As I was going downwards rather rapidly I finally decided that the reserve was my only option slim as it was but before I could pull I span out of the twists that had that had restricted the full opening of my canopy and with it,its ability to resist the air.
Not putting it well here,but you get my drift.
I still hit the ground rather faster then usual but apart from having the breath knocked out of me was right as rain.
To my shame when picking up and packing up my 'chutes I picked up my reserve by the red handle with the obvious result.(I blame the adrenalin…)
When I grouped up with my mates one of them said “Yes we thought you’d have to use it(The reserve),we could see that you were in trouble but you left it fucking late didn’t you”
Thank god that they hadn’t seen that I’d accidently pulled it when safe and sound on the ground.
I was too embarrassed to tell a living soul until three years afterwards.
+1. I’ve seen many theoretically-intelligent people lose their head in an emergency, even to the point of needing to be restrained so the rest of us could solve the problem; I’ve never seen someone who was known as “a particularly low-wattage bulb” come up with his best idea when things were rushed.
The first part is quite a big problem, specially when the person who needs to be restrained is the one that should be taking charge. In that case, not only does it take resources away from the emergency, but you have to be careful about how you deal with that person or you could find yourself facing disciplinary action (you’re not supposed to deck a Production Engineer even when he’s swinging madly at the person with the fire extinguisher).
I don’t think there’s much truth to “emergency intelligence”, but I do think there’s something like “emergency attentiveness”.
There are many reasons why people are considered stupid. Sometimes, someone would act intelligently if they just paid attention to what’s right in front of their face. All of us have moments where we miss the obvious, but some people are constantly filtering out important sensory data. (Causing me to have to repeat everything three or ten times to my coworker, for example.)
I think that in some cases an emergency can jolt someone out of their normal foggy stupor so that they actually pay attention to what’s going on around them. This may cause them to act more intelligently than normal; not because they really are more intelligent, but because they’re actually processing useful data about the world instead of just running their mental screensaver.
Good post. I think you sum up stupidity well. I’ve often felt that there are many people who aren’t so much fundamentally stupid as they are fundamentally not alert.
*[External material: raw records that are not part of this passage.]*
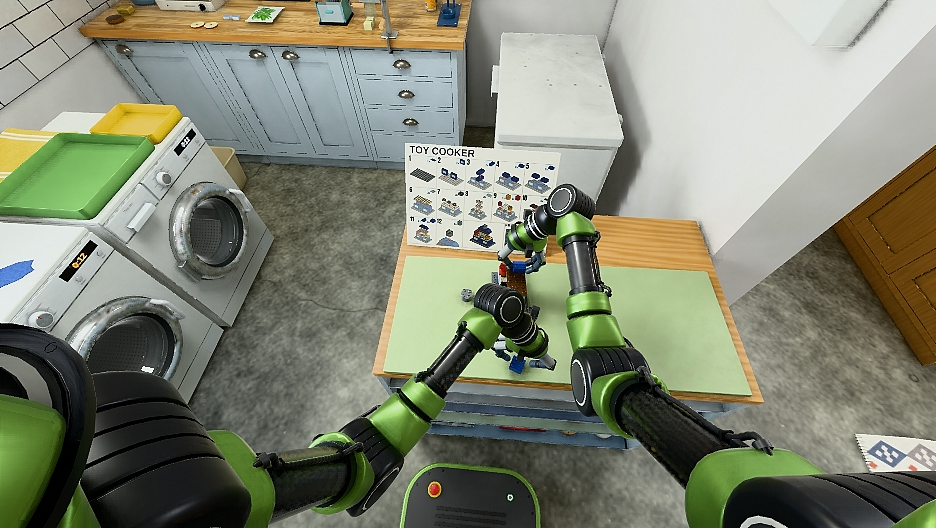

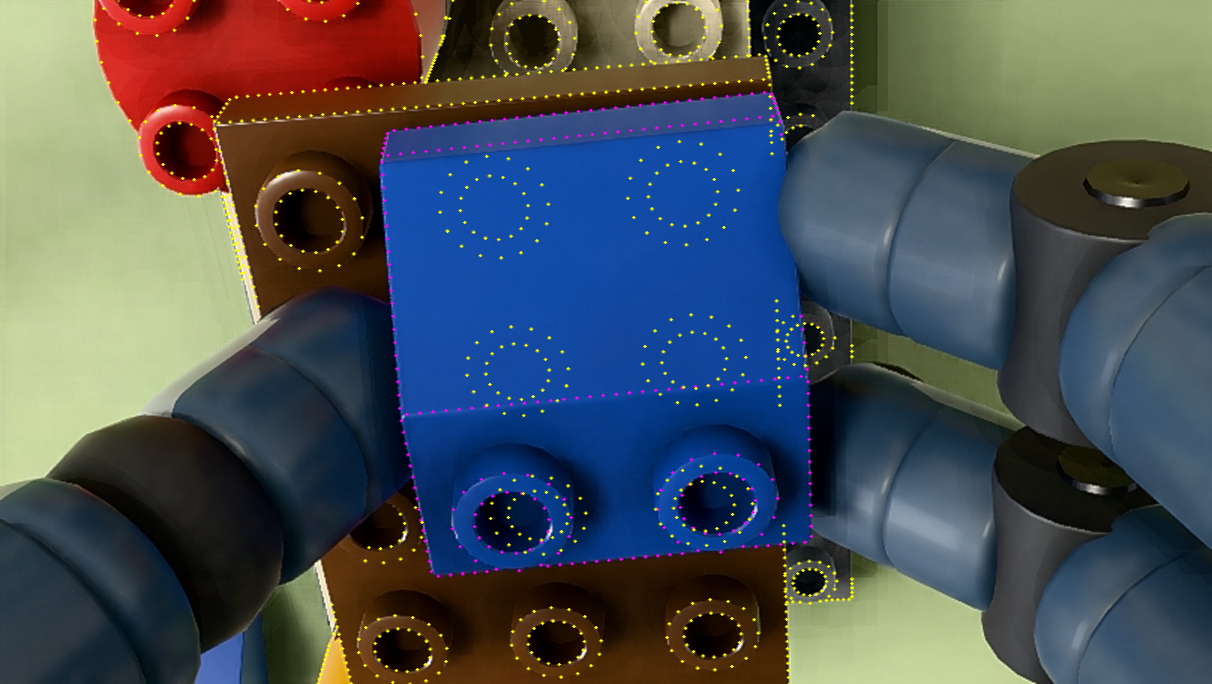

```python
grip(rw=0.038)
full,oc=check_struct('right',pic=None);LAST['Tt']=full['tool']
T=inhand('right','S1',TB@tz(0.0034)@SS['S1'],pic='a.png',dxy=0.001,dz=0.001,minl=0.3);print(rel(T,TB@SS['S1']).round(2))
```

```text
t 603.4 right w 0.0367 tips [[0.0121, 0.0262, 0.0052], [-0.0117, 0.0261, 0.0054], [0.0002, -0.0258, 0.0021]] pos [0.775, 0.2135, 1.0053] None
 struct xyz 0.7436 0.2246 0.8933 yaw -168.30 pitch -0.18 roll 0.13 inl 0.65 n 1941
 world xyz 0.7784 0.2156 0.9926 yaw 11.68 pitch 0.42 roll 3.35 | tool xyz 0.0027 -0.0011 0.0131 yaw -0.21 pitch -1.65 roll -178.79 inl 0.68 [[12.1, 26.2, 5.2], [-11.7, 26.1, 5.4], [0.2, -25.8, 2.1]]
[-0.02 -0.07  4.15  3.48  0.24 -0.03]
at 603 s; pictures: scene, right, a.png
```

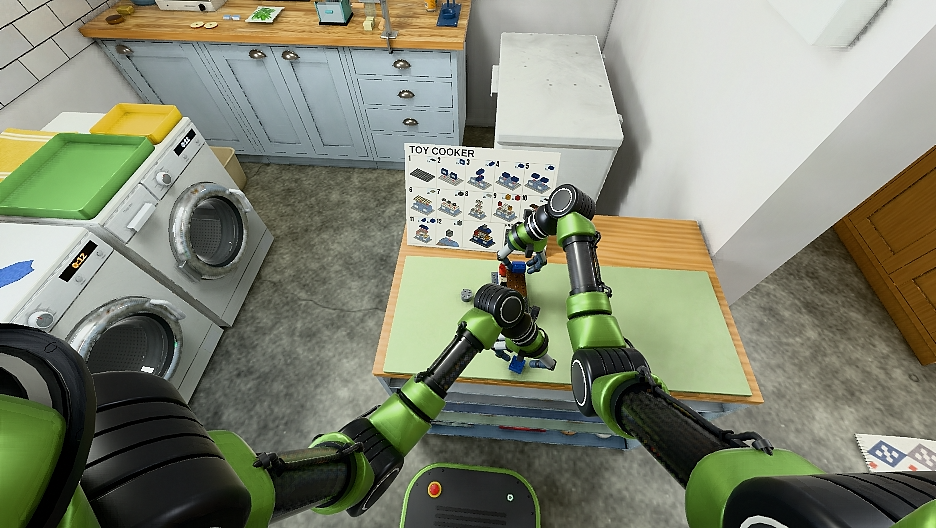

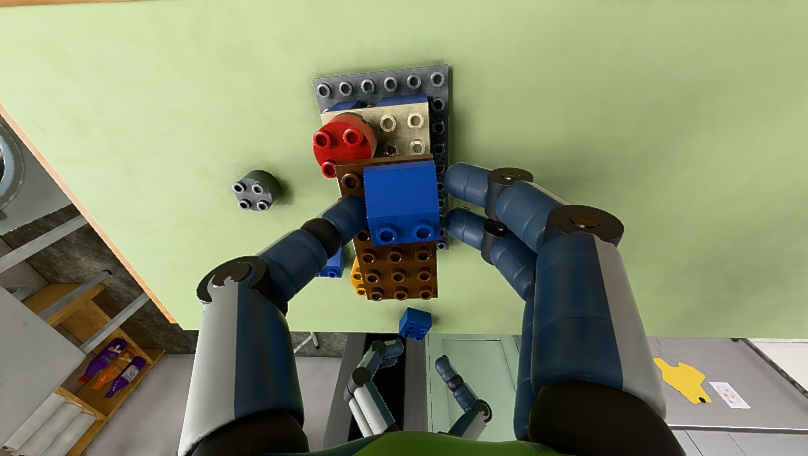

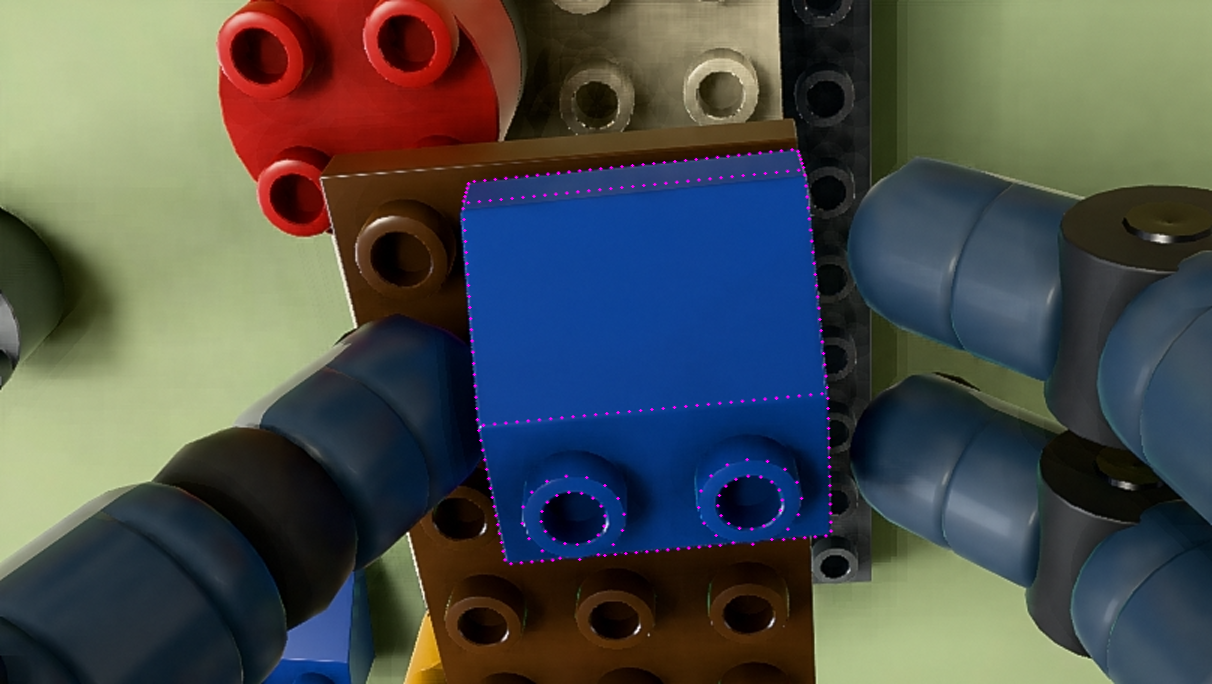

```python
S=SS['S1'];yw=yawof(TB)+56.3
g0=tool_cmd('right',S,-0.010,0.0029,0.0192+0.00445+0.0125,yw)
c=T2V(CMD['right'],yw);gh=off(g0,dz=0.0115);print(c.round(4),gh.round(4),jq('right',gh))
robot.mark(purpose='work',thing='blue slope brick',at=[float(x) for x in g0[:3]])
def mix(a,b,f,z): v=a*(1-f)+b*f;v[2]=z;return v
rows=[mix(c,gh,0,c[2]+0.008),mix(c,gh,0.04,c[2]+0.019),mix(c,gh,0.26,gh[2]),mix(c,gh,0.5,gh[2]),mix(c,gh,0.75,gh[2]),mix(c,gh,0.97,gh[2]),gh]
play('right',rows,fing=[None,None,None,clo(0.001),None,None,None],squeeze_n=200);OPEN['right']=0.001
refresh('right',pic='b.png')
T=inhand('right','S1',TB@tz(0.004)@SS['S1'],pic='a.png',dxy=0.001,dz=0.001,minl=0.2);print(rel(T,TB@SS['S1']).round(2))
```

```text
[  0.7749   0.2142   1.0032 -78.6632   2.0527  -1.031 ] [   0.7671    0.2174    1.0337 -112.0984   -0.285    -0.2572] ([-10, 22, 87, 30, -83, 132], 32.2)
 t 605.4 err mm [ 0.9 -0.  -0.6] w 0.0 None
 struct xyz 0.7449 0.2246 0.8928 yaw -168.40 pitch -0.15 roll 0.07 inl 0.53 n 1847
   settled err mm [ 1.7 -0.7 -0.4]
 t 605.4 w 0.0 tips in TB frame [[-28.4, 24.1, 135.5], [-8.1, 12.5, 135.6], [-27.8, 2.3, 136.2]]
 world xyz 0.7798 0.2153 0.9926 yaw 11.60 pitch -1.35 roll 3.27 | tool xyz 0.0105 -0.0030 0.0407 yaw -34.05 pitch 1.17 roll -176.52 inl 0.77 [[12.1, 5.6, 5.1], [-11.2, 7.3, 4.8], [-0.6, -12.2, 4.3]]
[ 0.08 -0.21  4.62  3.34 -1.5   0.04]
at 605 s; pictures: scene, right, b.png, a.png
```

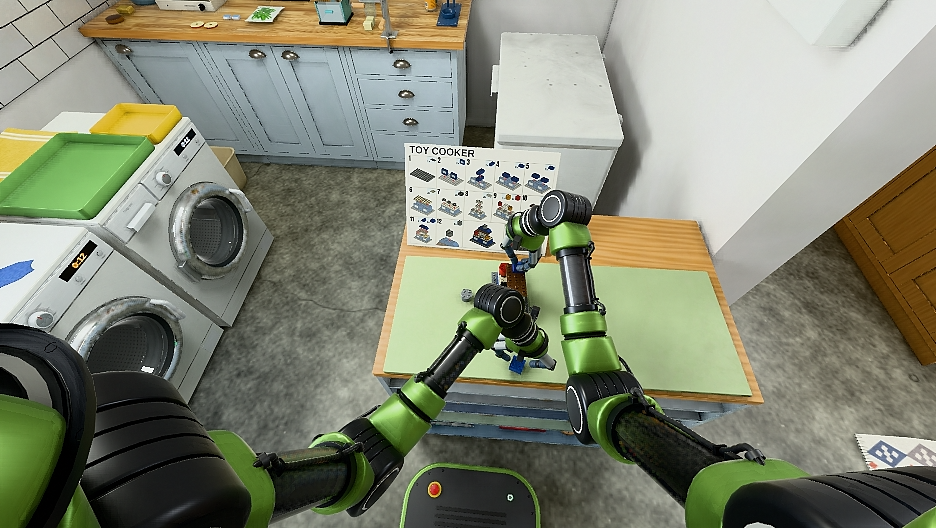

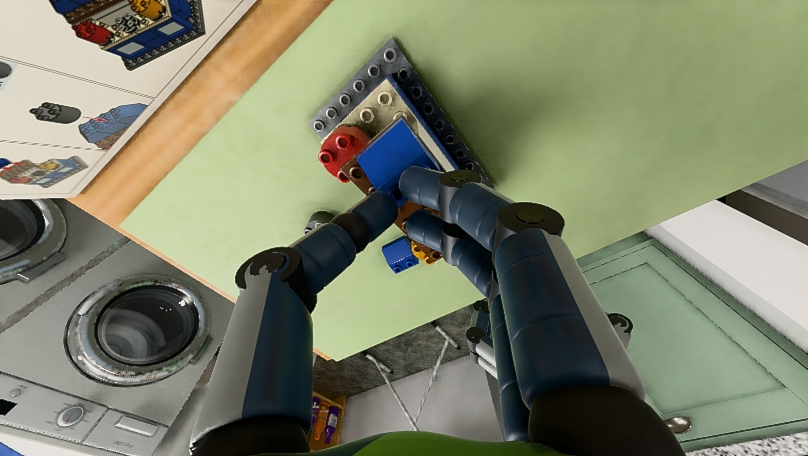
Some people who generally come across as dreamers and airheads are capable of focusing - really, really focusing - in certain situations. Including, occasionally, during emergencies.
I think the OP is confusing blind dumb luck with intelligence.
If Joe Numbnuts is put in front of a ticking time tomb, he can either cut the cut the blue wire #7 and live or he will be blown into tiny bits. The one time in a hundred he does this isn’t due to a sudden increase in IQ, it’s just that human nature makes us forget the 99 guys who hit the bomb with a hammer instead.
I once played a SF RPG that had an alien race with this characterisitic. They had the equivalent of adrenalin but instead of affecting them physically it affected them mentally. Normally they were not very bright but in moments of stress this hormone would be released and their intelligence would shoot way up and make them temporary geniuses.